A forum for prison labor economic information sharing and debate.

Introduction

A Brief Background

Prison Slavery is still slavery, and therefore an economic issue.

On any given day, about 2% of US adult working-age males – roughly the male labor force of one US state – are incarcerated unemployed in US jails and prisons. 70% of US jail and prison inmates have no work whatsoever, $0 annual income. The annual income of the 30% of US inmates fortunate enough to get prison work is believed under $700 a year, below the weekly income of a median US wage earner.

But there are more unsupported minor children of US jail and prison inmates (about 2.2 million) than inmates (about 2.1 million), making inmate unemployment primarily a child poverty issue.

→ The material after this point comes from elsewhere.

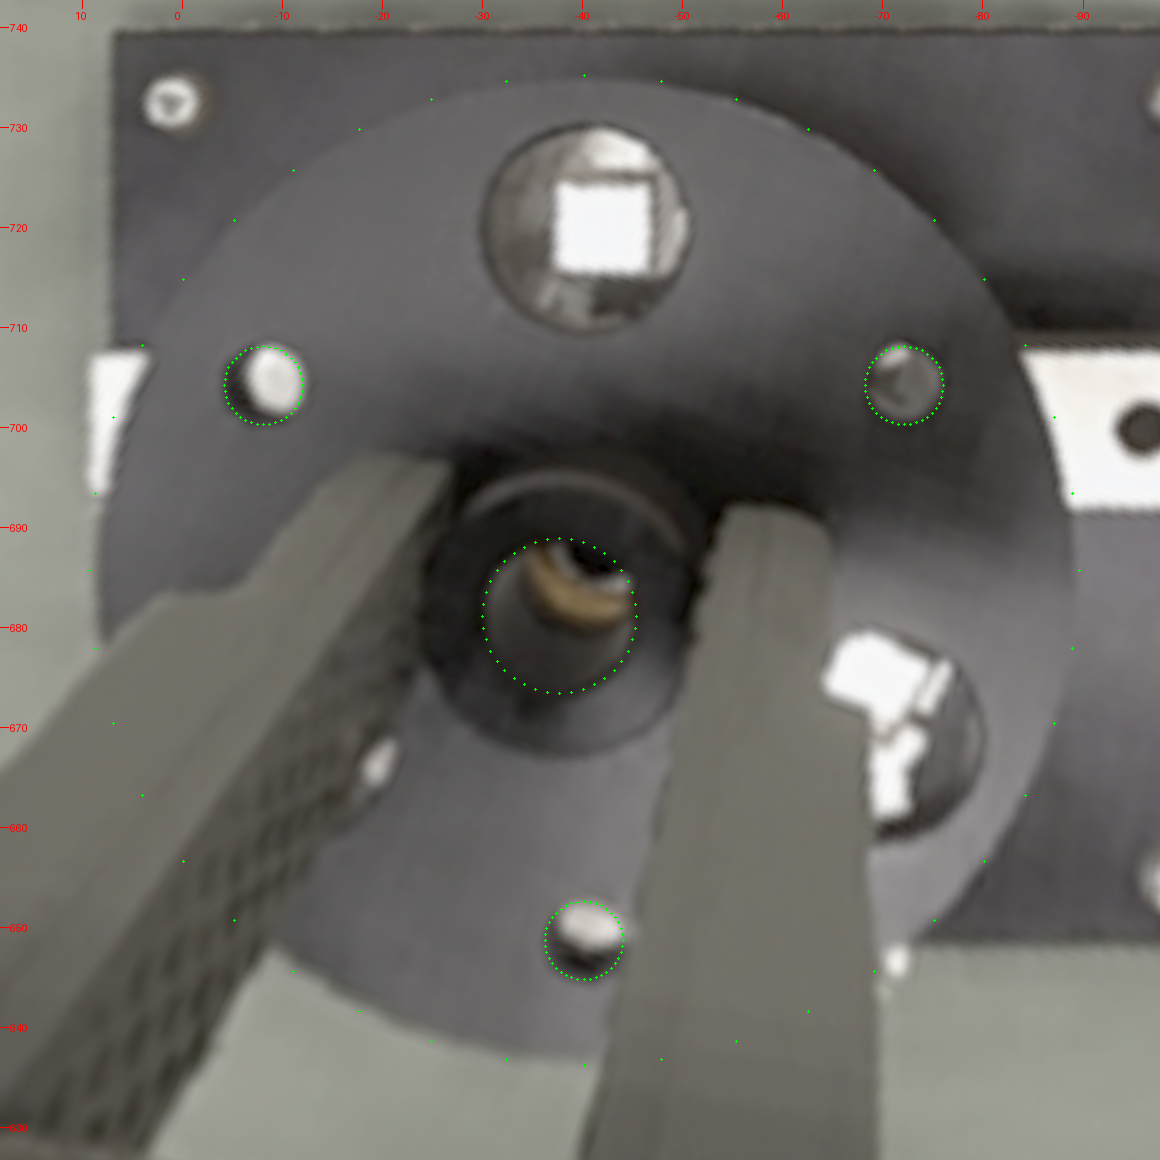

Welcome to PrisonLaborReform.com, a website primarily focused on the economics of US prison labor and its consequences for US economic prosperity or harm. PrisonLaborReform.com, explores with you the economics of prison labor, offering both hope and practical policy tools to anyone seeking reducing mass incarceration or building greater economic prosperity

Almost 40 years ago, on the heels of a hard-won economics PhD and a years-long Census Bureau stint launching the National Prisoner Statistics Program, I decided to “test” my doctorate on prison labor. Good fortune brought invitation to the National Correctional Industries Association’s “National Working Group on Inmate Labor,” ushering years observing debates of key stakeholders in US prison labor, including correctional industries, elected officials, organized business (US Chamber of Commerce and the National Federation of Independent Businesses), organized labor (AFL-CIO), human rights, and a range of suppliers and competitors in US correctional industries. Learning from those stakeholders and comparing their views more broadly to Western economic thinking and history eventually led me to the principal conclusions portrayed in this website.

Secondarily extending the same economics, the website spans the entire criminal justice spectrum for persons, families, and communities encountering arrest, ​pretrial, incarceration, and post release, regarding exclusion from normal labor force participation.